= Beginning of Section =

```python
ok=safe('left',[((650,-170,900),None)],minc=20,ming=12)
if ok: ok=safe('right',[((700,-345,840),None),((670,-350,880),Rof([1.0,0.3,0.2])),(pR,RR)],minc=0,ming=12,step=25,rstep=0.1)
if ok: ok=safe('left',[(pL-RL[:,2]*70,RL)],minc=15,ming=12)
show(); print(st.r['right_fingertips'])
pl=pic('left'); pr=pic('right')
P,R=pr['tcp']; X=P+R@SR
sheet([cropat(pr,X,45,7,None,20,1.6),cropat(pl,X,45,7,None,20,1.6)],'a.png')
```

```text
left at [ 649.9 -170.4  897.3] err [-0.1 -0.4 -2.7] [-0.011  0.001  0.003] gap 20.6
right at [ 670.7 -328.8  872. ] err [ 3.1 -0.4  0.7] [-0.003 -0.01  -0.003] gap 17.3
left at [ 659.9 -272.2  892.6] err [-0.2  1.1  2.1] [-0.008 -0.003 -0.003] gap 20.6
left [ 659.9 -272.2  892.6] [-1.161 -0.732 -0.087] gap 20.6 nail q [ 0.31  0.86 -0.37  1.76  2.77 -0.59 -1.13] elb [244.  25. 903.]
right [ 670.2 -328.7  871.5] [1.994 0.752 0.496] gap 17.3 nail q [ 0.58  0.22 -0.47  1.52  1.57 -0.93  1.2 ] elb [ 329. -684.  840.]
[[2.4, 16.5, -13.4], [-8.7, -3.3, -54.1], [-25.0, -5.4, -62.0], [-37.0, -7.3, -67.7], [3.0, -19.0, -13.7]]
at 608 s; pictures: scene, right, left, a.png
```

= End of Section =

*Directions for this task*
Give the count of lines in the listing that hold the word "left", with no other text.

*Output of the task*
7